BELOVED, TONI MORRISON (Tradução: Maria João Freire de Andrade)

 


Beloved é, desde o início, emocional e estruturalmente denso. Temos a sensação de estar a entrar num mundo altamente refletido e fermentado – espesso como pãezinhos de urânio; nodoso como as costas de cerejeira de Sethe. Todos os personagens deste livro estão destruídos, aleijados, incapacitados – o que, paradoxalmente, lhe confere uma dimensão heroica.

Tendo como pano de fundo a escravatura e suas consequências, o que se descreve é um verdadeiro cenário de guerra. Uma guerra que durou séculos e que talvez ainda não tenha terminado. Não uma batalha leal, mas uma chacina. Depois da Guerra da Secessão, negros vagueiam pelos caminhos, sem destino, perdidos, loucos, como as mães de Dresden, que Sebald descreve na sua ‘História Natural da Destruição’, fugindo com os corpos carbonizados dos filhos dentro de malas de viagem. Embora o que foi feito não seja reparável, serão precisos outros tantos séculos para que se possa equilibrar as coisas – e talvez não seja suficiente.

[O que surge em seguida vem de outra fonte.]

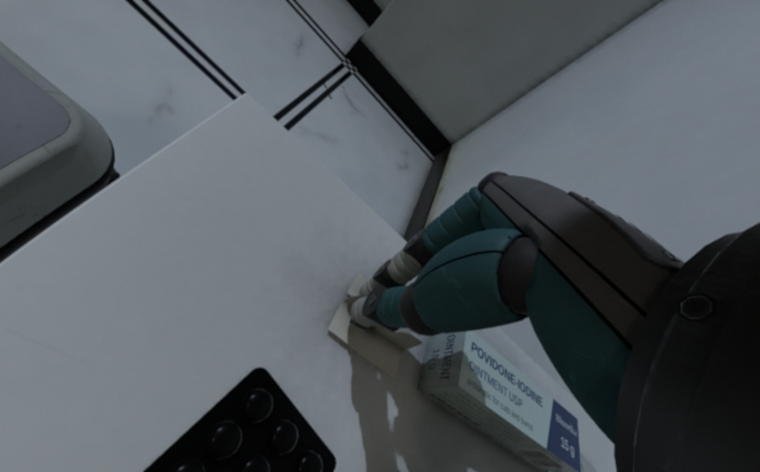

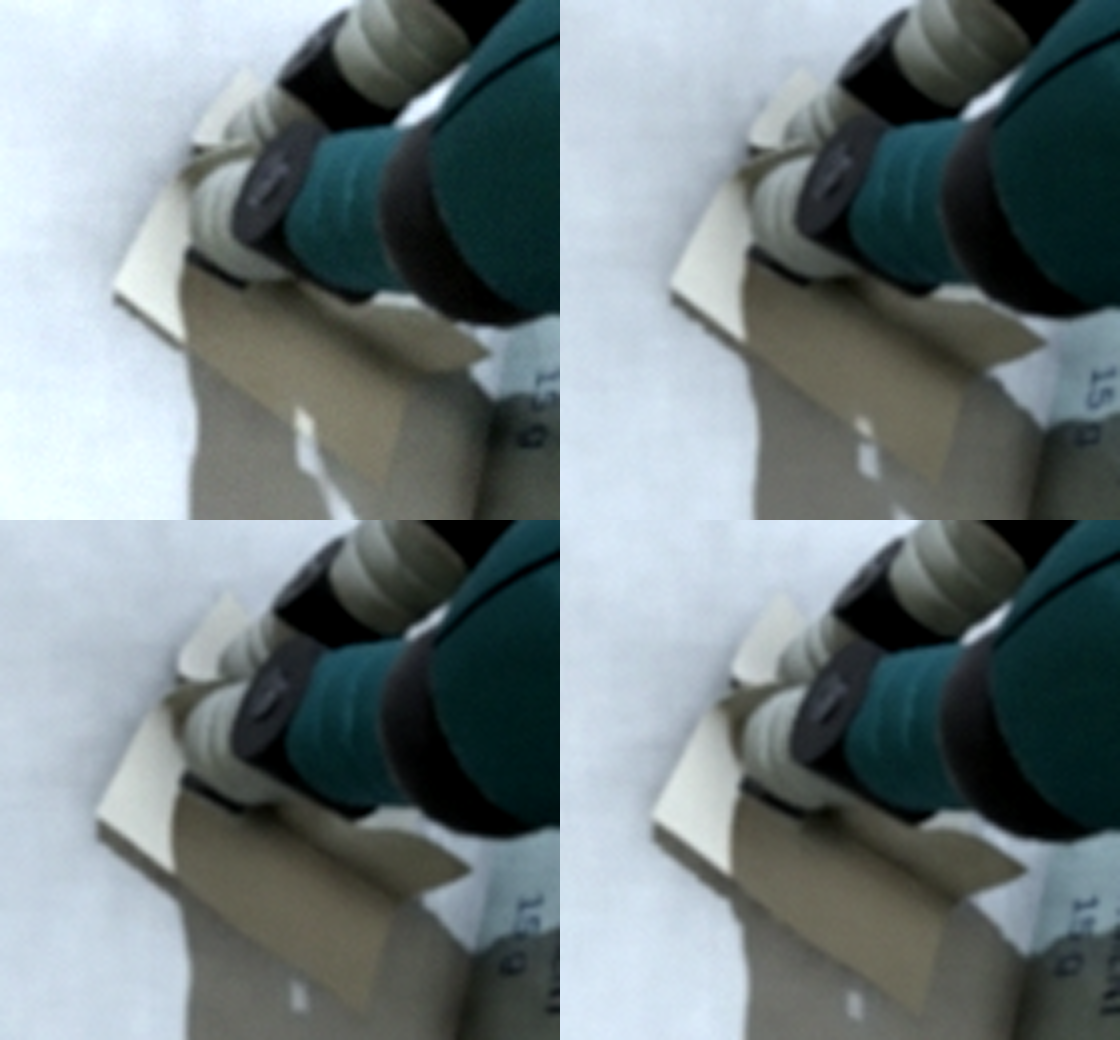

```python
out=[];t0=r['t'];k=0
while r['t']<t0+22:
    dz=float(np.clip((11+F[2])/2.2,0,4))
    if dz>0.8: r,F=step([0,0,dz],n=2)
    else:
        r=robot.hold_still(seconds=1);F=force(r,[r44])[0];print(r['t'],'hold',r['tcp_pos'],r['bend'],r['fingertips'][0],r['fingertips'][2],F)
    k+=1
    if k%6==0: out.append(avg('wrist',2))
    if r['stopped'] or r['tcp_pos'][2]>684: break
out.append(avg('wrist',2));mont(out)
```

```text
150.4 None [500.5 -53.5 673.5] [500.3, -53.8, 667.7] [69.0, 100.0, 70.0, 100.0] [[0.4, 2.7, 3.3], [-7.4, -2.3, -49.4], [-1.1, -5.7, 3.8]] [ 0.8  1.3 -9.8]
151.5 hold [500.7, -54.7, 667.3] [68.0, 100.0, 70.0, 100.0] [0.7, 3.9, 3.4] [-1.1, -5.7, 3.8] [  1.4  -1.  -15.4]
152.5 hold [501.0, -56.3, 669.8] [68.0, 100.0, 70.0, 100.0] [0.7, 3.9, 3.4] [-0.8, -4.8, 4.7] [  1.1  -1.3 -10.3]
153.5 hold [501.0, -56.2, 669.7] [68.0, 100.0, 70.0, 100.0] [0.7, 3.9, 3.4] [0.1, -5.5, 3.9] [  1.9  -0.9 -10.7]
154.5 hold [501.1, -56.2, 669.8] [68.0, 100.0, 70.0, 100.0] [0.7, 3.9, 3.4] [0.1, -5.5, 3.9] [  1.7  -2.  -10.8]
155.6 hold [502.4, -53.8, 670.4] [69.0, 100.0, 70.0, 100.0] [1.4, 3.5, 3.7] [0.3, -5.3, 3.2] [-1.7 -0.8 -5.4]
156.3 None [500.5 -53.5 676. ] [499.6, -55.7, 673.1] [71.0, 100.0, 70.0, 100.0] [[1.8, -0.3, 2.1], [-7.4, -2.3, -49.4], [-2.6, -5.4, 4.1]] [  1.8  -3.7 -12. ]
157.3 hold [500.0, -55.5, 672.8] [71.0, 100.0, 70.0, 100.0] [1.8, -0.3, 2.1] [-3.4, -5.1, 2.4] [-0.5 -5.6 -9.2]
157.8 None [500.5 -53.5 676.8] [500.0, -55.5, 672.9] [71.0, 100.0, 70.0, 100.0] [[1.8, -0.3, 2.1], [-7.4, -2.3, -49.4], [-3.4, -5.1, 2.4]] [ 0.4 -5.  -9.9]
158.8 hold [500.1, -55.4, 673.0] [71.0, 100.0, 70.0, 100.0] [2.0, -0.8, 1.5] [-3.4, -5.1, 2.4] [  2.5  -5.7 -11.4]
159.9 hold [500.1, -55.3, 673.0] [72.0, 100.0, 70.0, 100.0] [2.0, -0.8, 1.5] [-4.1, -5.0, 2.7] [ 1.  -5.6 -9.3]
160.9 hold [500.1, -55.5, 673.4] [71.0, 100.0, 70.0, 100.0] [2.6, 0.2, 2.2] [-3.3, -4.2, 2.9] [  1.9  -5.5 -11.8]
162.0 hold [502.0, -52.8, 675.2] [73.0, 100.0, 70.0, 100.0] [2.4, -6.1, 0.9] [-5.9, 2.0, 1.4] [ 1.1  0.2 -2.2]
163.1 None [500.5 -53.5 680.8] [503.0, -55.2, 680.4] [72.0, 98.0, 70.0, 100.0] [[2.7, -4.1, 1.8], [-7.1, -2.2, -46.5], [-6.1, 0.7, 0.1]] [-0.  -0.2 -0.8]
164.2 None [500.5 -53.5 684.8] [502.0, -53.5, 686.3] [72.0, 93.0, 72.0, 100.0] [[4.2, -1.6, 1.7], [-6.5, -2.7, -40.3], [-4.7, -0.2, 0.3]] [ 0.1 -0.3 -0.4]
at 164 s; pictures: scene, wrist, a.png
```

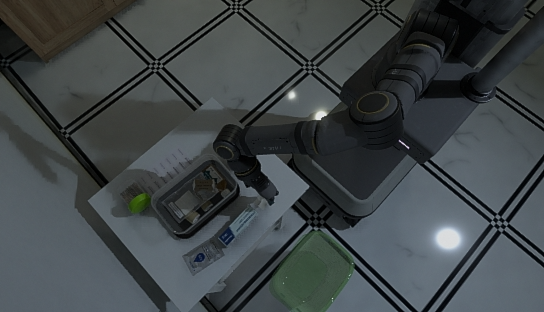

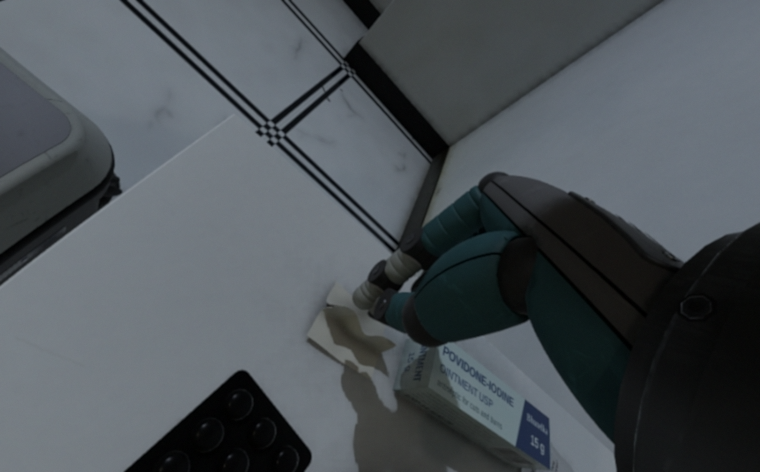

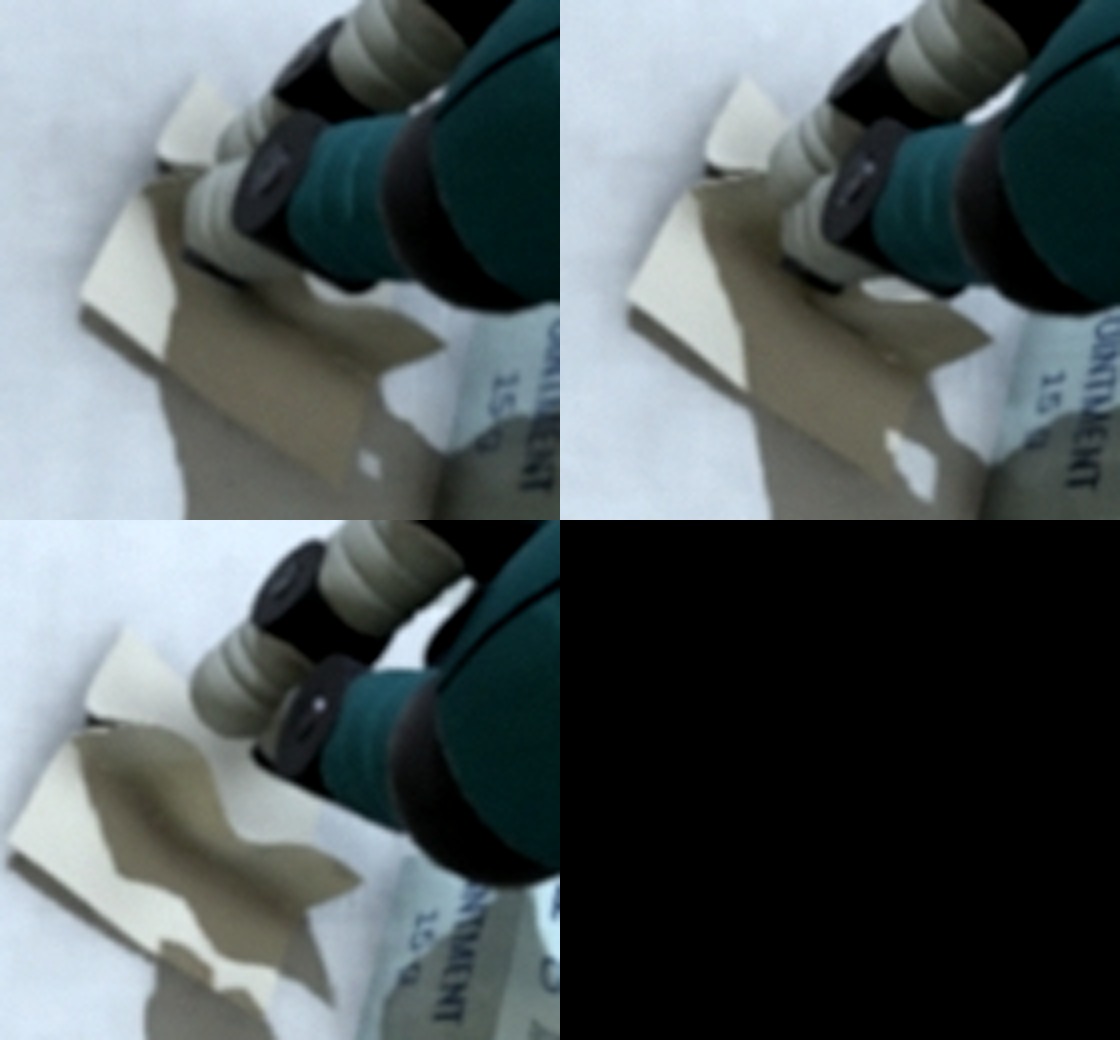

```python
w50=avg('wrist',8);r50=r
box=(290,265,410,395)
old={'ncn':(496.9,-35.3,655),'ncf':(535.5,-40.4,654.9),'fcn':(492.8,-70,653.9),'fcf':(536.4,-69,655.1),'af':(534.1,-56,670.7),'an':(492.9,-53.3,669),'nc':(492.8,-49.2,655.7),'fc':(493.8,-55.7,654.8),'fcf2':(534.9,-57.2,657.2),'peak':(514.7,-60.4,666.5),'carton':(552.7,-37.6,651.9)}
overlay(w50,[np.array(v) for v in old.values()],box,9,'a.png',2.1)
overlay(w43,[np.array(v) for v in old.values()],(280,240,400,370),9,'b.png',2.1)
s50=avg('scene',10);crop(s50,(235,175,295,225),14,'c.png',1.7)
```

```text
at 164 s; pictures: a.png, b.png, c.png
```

Inscrito neste cenário, há o caso particular de uma mãe que, perante a possibilidade de ser novamente capturada com os seus filhos, decide, por amor, matá-los. Um ato sem redenção, que a assombrará para sempre. A destruição última, a dizimação de toda esperança, uma desagregação do ser. O livro carrega esse peso. A única redenção ocorre quando Denver decide sair de casa e procurar ajuda, afirmando-se como um indivíduo numa comunidade.